After the war, Victor Frankl spent 9 days writing the narrative that outlined his findings, and published the book, “Man’s Search For Meaning”. This little one-sitting book has been published in 19 languages, and is now in its 73rd English printing, having sold almost two and a half million copies in English alone.
Frankl’s experiences in the Nazi death camps laid the foundation for a whole new branch of psychotherapy that he developed upon his release called Logotherapy.
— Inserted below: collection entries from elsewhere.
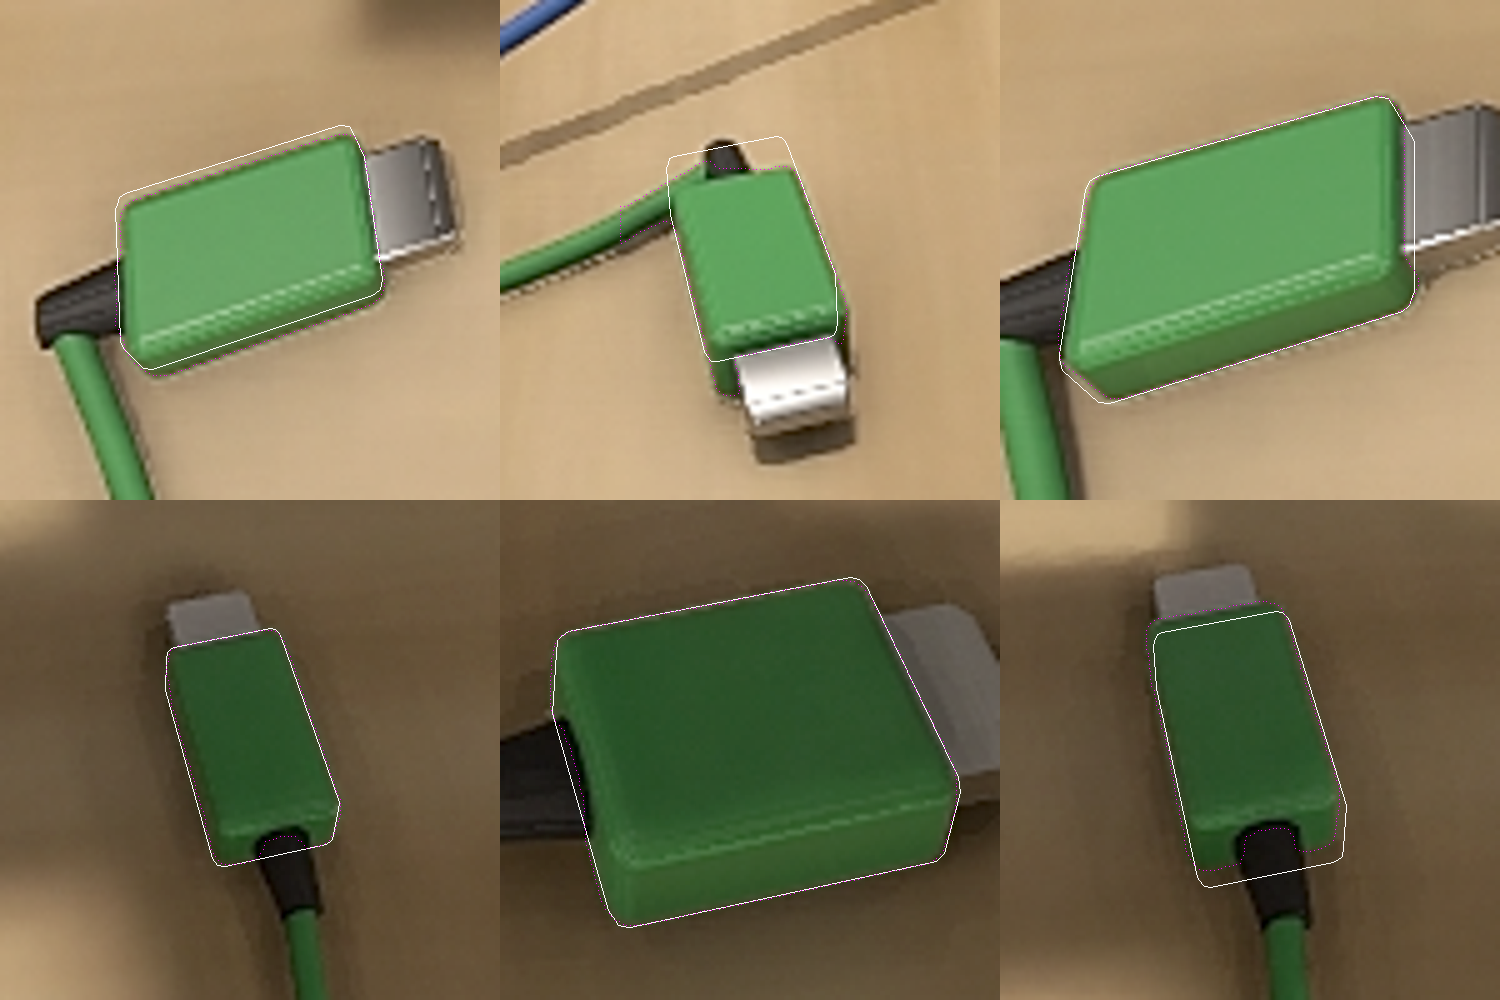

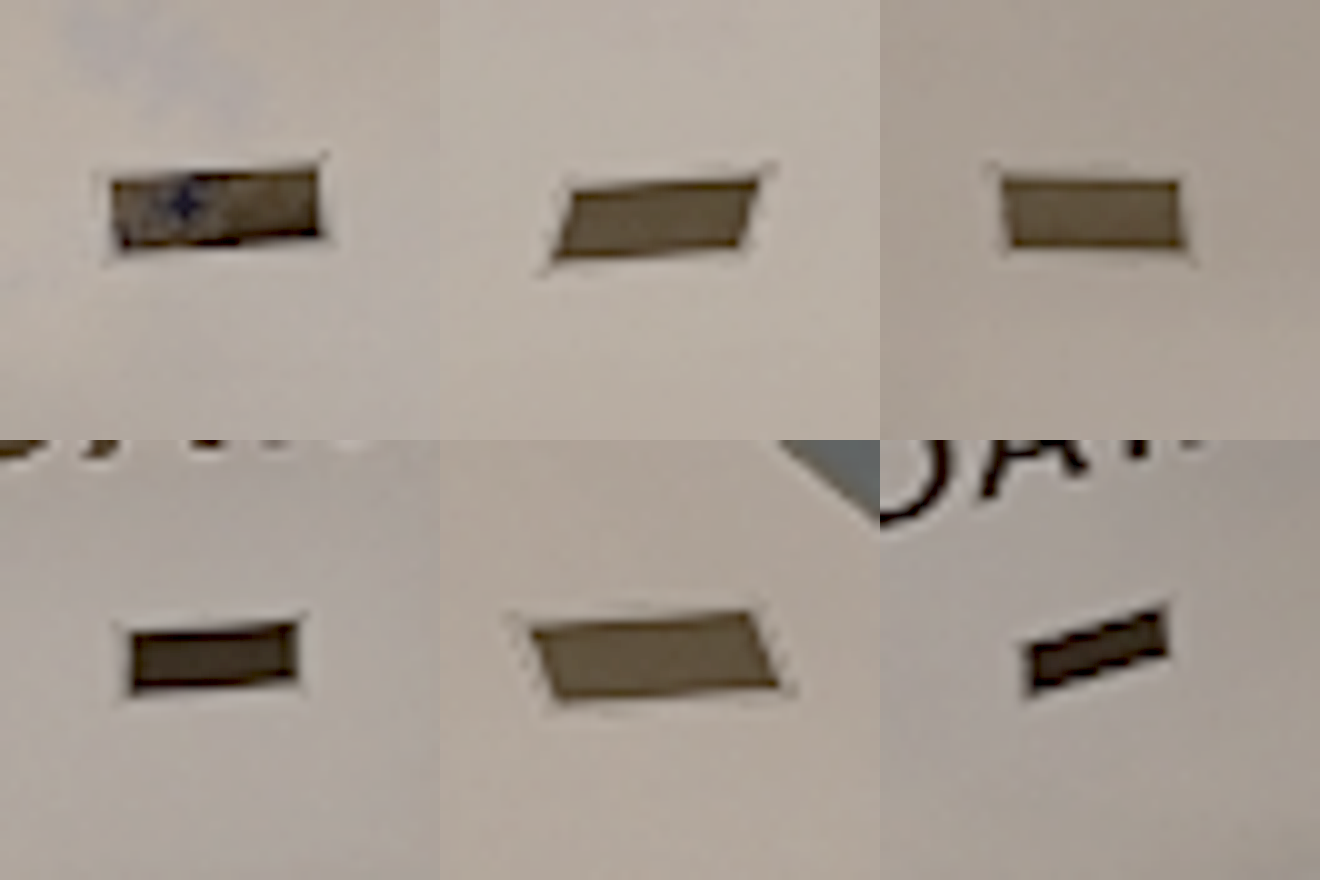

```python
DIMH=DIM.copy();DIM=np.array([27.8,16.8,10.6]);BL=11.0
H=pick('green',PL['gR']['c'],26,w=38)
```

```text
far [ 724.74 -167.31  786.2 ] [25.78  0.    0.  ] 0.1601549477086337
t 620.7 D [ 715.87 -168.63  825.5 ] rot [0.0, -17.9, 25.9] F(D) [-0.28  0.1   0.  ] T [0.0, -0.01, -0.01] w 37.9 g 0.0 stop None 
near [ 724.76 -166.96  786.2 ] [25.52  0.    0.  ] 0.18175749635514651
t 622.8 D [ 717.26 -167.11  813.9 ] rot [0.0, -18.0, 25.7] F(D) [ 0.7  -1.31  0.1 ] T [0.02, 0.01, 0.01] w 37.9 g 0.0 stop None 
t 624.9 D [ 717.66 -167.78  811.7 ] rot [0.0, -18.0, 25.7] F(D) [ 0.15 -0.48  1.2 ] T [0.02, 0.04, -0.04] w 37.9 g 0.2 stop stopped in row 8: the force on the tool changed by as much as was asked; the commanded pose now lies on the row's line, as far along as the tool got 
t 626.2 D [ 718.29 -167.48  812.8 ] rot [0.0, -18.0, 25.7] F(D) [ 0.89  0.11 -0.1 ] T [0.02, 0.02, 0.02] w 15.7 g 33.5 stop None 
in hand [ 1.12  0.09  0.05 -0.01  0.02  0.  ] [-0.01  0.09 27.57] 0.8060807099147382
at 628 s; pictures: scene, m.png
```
This bold new approach has helped millions of people to lead more meaningful and rewarding lives.
In short, the premise behind logotherapy is this: Where traditional psychotherapy focuses on the past, attempting to dredge up repressed memories that are causing the patient suffering, and attempting to resolve them, logotherapy encourages the patient to focus on the meaning of their future life.
Frankl believed man’s search for meaning is his strongest motivation, exceeding all other instinctual and ego-based drives. The big reframe that saved his life was the realization that it doesn’t really matter what we expect from life. What matters is what life expects from us … and that when man finds that it is in his destiny to suffer, he will have to accept his suffering as his task, and be grateful in his ability to find meaning in it.
Victor Frankl died in 1997, at the ripe old age of 92.